A esquerda espanhola e a questão catalã
Pudemos comprovar que a sua proposta de “repensar Espanha” parece limitar-se a procurar o “encaixe” da Catalunha naquela.
A expressão política da identidade catalã é demasiado persistente e intensa para desvanecer-se anónima numa única polis e, em democracia, rompidas as amarras do medo, o projeto unitário de Espanha apresenta outras debilidades acrescidas que convém não agitar (País Basco, Galiza…)”. Este diagnóstico de um ex-ministro da Justiça socialista, Francisco Caamaño, publicado na Apresentação de uma Antologia recente de Daniel Guerra, O pensamento territorial da Segunda República espanhola (Athenaica, 2017), vem sintetizar a constatação do falhanço histórico do nacionalismo espanhol dominante não só em torno da questão catalã, como também no seu projecto de assimilação da diversidade nacional e cultural existente dentro do Estado espanhol.
Efetivamente, esse nacionalismo, representado principalmente pelo tripartido do regime monárquico, tem um duplo problema: procurar uma resposta para esse fracasso tanto na sua relação com um amplo setor da sociedade catalã como perante a cada vez mais visível realidade plurinacional. Essa resposta, se quer ser democrática, exigiria aceitar a necessidade de um tratamento de igual para igual com a Catalunha (ou seja, respeitar o seu direito ao divórcio) e, por sua vez, “repensar Espanha” renunciando à concepção uninacional do Estado na qual se baseou a sua construção ao longo da história para passar, como também propõe Caamaño, a propor-se como politeia.
É evidente que nem o PP nem os Ciudadanos – Partido de la Ciudadanía (C’s) estão dispostos a dar passos em frente nesse caminho. Ao invés, com a aplicação extensiva do artigo 155 da Constituição e os ataques não só ao autogoverno como também à língua e ao ensino na Catalunha, ambos os partidos parecem aspirar a uma recentralização do Estado e, inclusive, a uma renacionalização espanhola completa.
O mais preocupante é que também as elites dirigentes do PSOE, uma vez domesticado Pedro Sánchez e enterrada a “plurinacionalidade”, cerraram fileiras em torno do artigo 155 e da defesa fundamentalista da Constituição e da “unidade de Espanha”, limitando-se a prometer uma reforma constitucional moderadamente federalista que, como já ouvimos, nem PP nem C’s estão dispostos a negociar.
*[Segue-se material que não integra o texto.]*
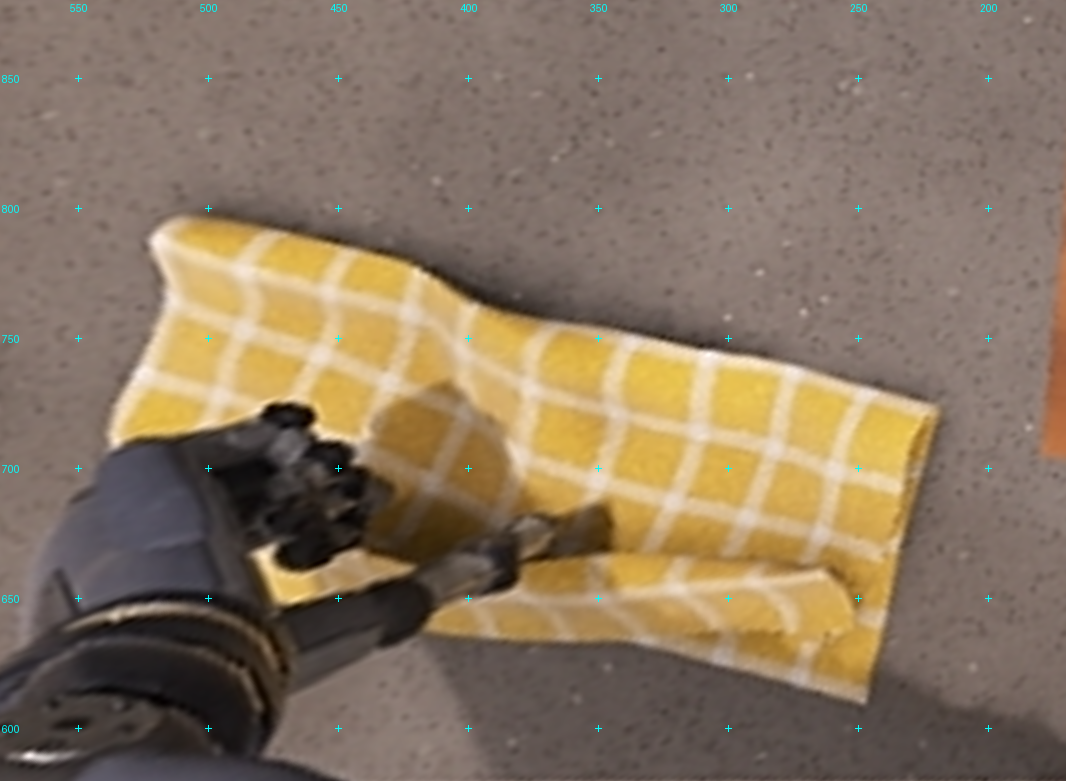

Na realidade, não deveríamos surpreendermos-nos muito com tal evolução do socialismo espanhol. Recordamos que, já no final de 1989, face a uma declaração aprovada no parlamento por iniciativa da ERC – em que se dizia que “a adoção do marco constitucional vigente (…) não significa a renúncia do povo catalão ao direito à autodeterminação”-, o então presidente do governo Felipe González manifestou que “estaria disposto a utilizar alguns dos mecanismos excecionais previstos no Título VIII da carta Magna. O artigo 155 da Constituição autoriza o Governo a tomar as medidas necessárias para forçar as Comunidades Autónomas ao cumprimento das suas obrigações legais e ao abandono de toda a actuação que ‘atente gravemente contra o interesse geral de Espanha’”.
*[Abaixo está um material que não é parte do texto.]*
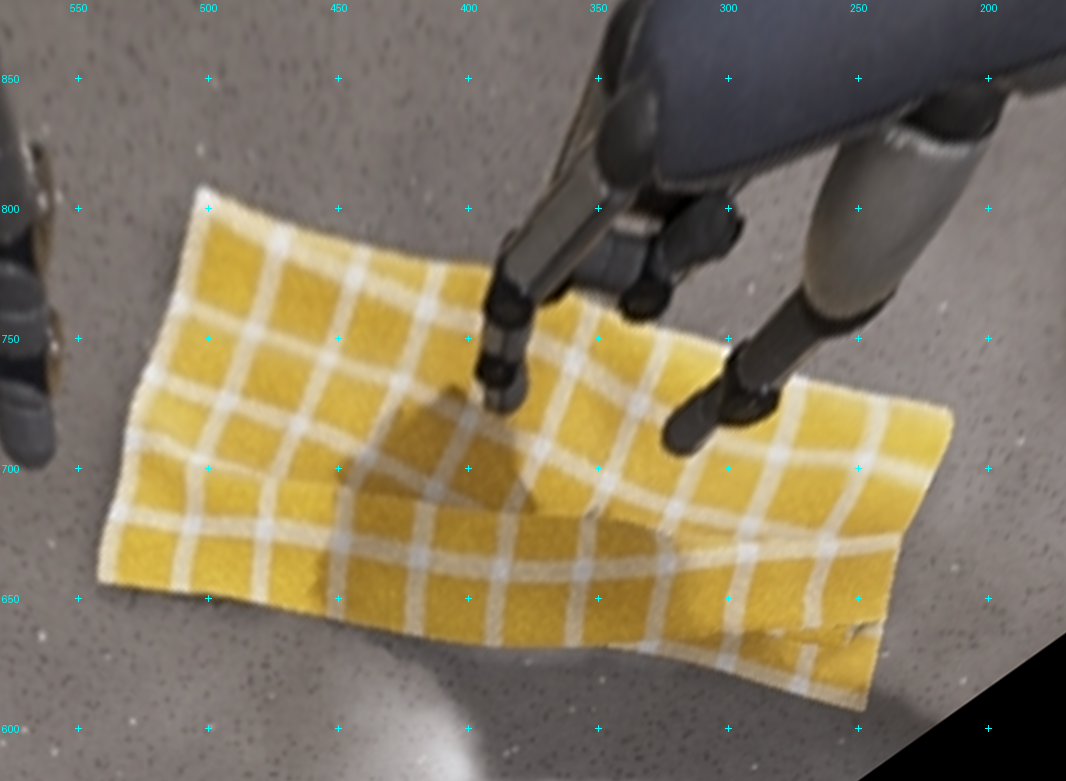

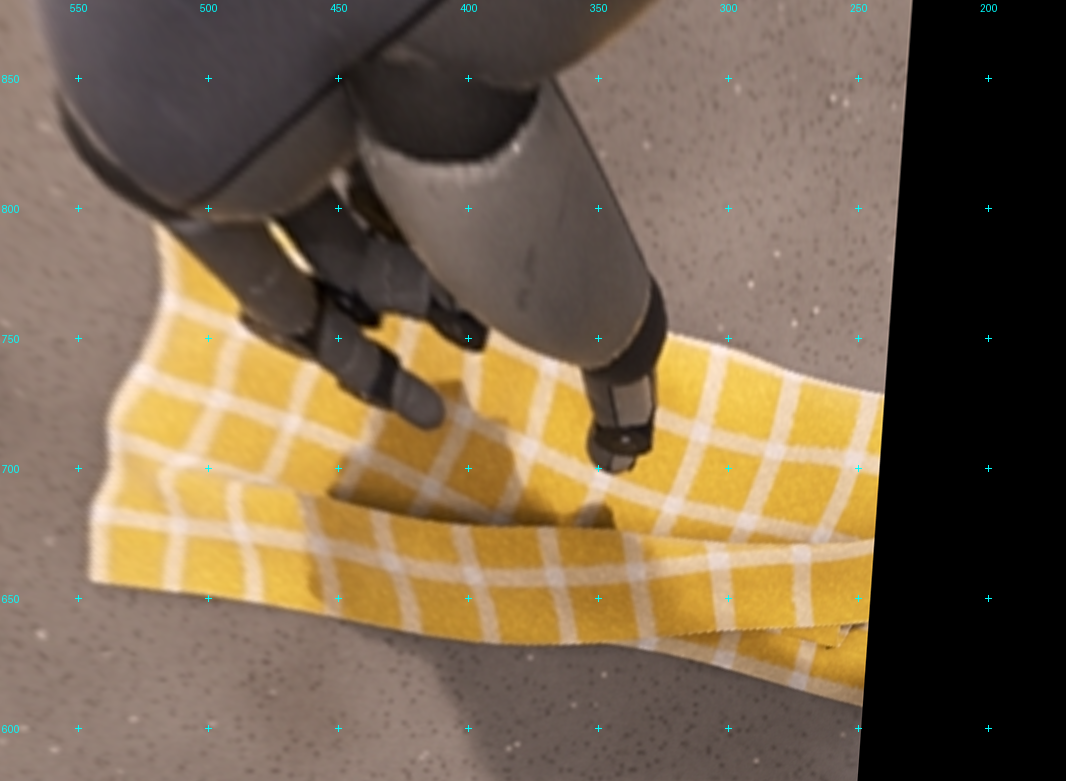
Não, é portanto, surpreendente que tenha sido o mesmo Felipe González o principal impulsor do golpe de estado interno que sofreu Pedro Sánchez devido à sua aspiração de se converter em alternativa de governo após as eleições de junho de 2016 com o apoio de Podemos e das forças independentistas catalãs.
Pelo contrário, deveria reconhecer-se como um dado muito positivo que, desde a campanha eleitoral de dezembro de 2015, o Unidos Podemos tenha assumido a defesa da plurinacionalidade e do direito a decidir da Catalunha, já que é a primeira vez que uma força política com possibilidades de se converter em alternativa de governo assume essas reivindicações. Também o é que, ainda que tardiamente, apresente agora um recurso de inconstitucionalidade contra a aplicação do artigo 155 da Constituição.
Ainda assim, pudemos comprovar que a sua proposta de “repensar Espanha” parece limitar-se a procurar o “encaixe” da Catalunha naquela. Formulada assim, não parece que a sua assunção da plurinacionalidade acabe por romper com uma concepção de “Nação de nações” que continua a atribuir à nação catalã a condição de subalternidade em relação à espanhola.
Essa ambiguidade calculada poderia explicar também a sua posição de equidistância – mais preocupante ainda no caso da IU- entre o nacionalismo espanhol dominante e o catalão, ou a sua reticência em apoiar a participação efetiva no referendo do passado 1 de outubro. Posição que entrou em contradição com a adoptada pelo Podemos catalão e que conduziu finalmente a impor desde Madrid medidas que vieram a recordar as práticas centralistas da velha esquerda espanhola.